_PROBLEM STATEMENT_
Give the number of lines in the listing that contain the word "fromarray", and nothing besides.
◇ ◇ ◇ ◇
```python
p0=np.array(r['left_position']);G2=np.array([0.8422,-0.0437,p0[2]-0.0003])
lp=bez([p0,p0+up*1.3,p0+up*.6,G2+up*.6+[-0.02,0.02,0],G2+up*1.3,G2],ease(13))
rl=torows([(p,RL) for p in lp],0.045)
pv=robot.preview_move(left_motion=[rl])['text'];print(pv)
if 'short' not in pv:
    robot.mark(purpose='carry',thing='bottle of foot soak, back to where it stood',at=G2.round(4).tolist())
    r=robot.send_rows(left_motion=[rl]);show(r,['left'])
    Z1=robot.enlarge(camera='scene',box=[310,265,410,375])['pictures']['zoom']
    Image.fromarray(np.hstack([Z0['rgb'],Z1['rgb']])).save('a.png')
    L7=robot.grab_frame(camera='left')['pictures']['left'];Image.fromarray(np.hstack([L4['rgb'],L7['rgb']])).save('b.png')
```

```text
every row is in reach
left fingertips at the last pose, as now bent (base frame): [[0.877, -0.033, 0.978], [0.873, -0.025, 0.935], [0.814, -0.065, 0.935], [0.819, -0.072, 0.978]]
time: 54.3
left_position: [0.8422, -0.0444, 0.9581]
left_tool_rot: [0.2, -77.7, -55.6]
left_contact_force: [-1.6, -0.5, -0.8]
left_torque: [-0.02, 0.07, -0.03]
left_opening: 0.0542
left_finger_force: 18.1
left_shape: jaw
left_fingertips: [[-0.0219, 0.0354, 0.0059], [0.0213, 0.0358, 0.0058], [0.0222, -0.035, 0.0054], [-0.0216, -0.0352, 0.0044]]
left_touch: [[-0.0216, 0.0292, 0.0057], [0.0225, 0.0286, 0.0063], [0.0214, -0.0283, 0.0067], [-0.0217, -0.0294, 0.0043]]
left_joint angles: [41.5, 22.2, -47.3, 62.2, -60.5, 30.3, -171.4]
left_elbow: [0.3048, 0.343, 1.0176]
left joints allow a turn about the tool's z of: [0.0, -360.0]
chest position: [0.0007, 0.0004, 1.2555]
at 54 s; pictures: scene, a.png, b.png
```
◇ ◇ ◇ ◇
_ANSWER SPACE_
2